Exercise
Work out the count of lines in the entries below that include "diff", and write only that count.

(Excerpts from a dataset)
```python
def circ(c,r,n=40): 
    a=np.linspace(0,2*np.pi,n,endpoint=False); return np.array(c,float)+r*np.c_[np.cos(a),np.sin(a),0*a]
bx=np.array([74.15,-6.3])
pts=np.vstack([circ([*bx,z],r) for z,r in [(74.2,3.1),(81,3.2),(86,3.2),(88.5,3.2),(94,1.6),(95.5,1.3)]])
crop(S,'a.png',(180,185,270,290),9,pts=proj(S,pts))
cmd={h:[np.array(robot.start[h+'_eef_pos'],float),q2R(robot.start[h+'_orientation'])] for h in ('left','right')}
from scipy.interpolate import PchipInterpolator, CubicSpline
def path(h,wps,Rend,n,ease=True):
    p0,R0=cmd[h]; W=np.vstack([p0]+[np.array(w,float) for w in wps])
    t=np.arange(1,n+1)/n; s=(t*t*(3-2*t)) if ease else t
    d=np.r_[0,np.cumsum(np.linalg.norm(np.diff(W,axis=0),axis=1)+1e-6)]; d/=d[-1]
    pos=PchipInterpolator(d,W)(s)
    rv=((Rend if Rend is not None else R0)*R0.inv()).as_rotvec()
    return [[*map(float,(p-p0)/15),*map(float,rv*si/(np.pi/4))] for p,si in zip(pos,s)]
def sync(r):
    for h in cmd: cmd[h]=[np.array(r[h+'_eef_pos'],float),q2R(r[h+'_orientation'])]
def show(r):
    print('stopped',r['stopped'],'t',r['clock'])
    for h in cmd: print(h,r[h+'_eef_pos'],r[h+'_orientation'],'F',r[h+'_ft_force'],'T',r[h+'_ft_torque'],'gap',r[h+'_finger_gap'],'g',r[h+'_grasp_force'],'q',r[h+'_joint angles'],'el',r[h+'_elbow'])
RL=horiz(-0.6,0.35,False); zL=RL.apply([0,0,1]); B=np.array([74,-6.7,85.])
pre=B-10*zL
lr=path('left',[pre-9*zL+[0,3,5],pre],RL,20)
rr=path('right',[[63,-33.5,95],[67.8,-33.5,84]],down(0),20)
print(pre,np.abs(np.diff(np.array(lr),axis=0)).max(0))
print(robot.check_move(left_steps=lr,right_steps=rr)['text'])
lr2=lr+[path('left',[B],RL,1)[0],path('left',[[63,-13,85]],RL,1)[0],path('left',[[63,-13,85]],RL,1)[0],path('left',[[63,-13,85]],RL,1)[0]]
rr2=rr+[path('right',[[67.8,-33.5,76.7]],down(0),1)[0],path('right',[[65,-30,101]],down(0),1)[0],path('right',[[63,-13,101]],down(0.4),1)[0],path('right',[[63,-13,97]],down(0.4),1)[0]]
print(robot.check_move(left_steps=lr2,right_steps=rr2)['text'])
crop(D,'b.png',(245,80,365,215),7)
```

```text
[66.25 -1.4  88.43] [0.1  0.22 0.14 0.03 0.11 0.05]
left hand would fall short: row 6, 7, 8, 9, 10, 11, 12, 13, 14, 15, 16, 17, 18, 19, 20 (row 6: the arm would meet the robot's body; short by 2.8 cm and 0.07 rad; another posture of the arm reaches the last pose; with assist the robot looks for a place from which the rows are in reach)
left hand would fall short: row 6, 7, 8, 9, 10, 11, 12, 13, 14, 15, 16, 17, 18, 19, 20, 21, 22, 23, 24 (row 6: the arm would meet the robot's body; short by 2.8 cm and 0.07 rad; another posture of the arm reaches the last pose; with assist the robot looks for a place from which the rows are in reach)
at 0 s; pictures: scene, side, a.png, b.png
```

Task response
2